National agricultural policies aim at national food and energy security. Accordingly, public payments aim to maintain the national production potential and include coupled payments, price supports, import tariffs, and safety nets for national producers in periods of insufficient market incomes and for less favored areas. These efforts lead to high public expenditure on the agricultural sector, periodic agricultural over-production and food losses during storage. Although extension services aim to stimulate efficient production, persisting education levels and slow technological innovation hamper progress. Since national production potentials need to be exploited, public payments for environmental services are limited to pollution hotspots and are reluctantly accepted by producers. National governments define agricultural production standards, although at decreasing levels. Potentially diverging standards impair the flow of information and international trade. National governments also decide on approval and restriction of new technologies and define data protection standards for farmers and consumers.
4 Technology: Slow agricultural technology development and uptake because of reduced investments and skepticism
Technology development and diffusion are slow because of declining public and private investments in research and development and weak cooperation among sectors and national governments. If available at all, agricultural research and development focuses on productivity and self-sufficiency, whereas resource use efficiency and environmental protection are only secondary concerns. Low cooperation between actors in the agricultural supply chains also hampers the development and successful implementation of new technologies.
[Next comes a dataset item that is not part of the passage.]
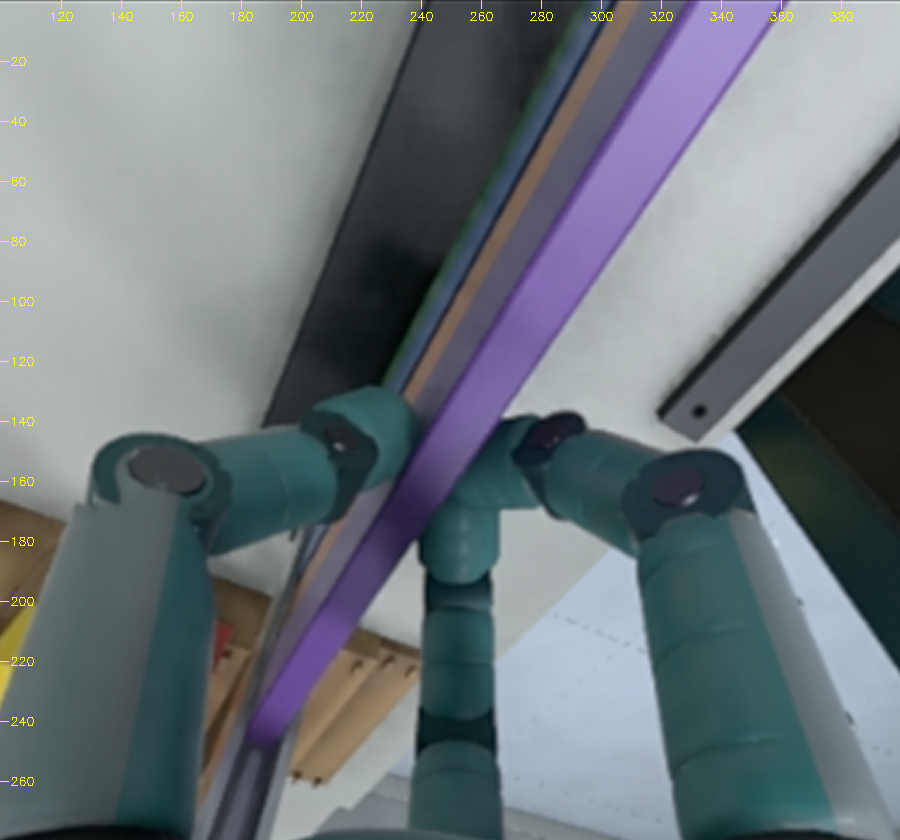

Furthermore, skepticism about emerging technologies is growing because of uncertain and potentially harmful consequences of technology adoption, and because of data piracy concerns.
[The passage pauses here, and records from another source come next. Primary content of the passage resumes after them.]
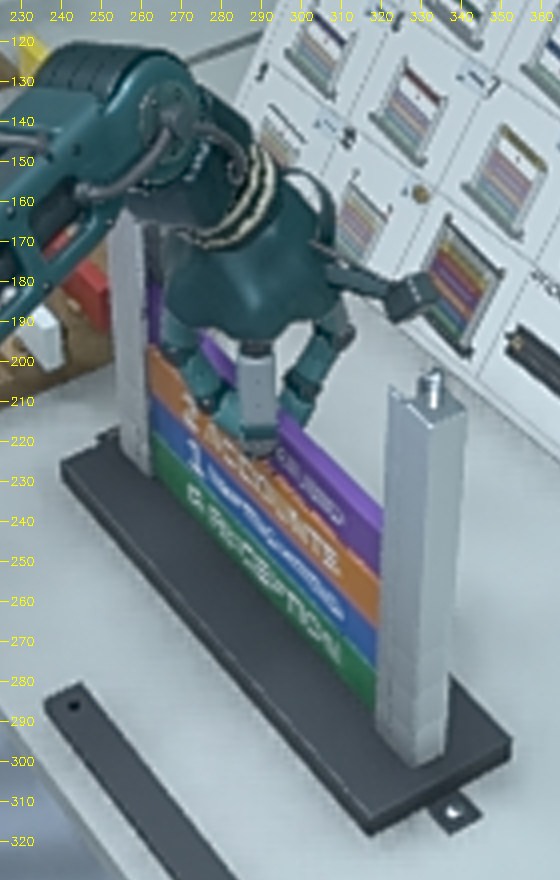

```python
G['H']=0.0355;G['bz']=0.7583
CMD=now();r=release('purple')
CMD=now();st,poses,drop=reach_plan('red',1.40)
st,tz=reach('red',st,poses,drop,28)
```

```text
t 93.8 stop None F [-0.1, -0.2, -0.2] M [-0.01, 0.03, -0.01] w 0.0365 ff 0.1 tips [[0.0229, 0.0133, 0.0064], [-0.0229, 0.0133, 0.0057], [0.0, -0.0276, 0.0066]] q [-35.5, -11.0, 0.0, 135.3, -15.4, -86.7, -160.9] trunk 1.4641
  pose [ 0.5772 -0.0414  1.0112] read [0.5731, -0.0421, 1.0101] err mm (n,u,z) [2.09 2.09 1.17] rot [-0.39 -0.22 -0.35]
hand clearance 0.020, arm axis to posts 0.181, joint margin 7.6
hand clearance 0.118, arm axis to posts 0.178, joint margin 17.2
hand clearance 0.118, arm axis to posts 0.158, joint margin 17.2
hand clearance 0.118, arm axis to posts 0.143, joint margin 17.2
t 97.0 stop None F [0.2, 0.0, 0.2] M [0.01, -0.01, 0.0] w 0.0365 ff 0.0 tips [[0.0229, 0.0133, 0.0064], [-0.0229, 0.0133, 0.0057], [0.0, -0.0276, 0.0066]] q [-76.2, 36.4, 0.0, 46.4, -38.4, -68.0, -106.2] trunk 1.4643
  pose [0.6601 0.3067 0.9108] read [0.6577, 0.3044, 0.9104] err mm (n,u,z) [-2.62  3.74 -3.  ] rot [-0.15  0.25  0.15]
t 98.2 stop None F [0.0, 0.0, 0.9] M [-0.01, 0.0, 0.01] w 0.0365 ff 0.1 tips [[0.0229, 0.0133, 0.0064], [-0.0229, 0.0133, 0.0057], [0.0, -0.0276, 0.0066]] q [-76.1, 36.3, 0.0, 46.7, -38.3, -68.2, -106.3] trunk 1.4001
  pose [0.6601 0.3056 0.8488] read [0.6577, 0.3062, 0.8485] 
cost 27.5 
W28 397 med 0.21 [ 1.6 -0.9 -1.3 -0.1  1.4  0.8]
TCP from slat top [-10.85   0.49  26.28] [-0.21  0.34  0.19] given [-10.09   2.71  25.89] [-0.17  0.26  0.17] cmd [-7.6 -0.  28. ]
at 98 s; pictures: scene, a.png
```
5 Environment and natural resources: High pressure on natural resources through high national demand for agricultural commodities and limited coordination and technological progress
Competition for land and the pressure on natural resources increases, which amplifies cross-border environmental conflicts, e.g., in transboundary watersheds or about airborne particulates. These result from the high public priority for domestic food and feed production, decreasing environmental awareness and the insufficient involvement of environmental organizations in public decision-making processes, decreasing cooperation between economic sectors, weak coordination of production processes and slow technological progress. Even though resource depletion and biological and genetic diversity losses are increasing across Europe, societal concern for the environment is decreasing which is reflected in relaxed environmental standards and decreasing interest in the regulation, maintenance and cultural services of the agricultural sector. With respect to invasive species and the spread of diseases, the risk stagnates because of severe trade restrictions. In the case of an outbreak of, e.g., an animal disease, trade restrictions are further tightened.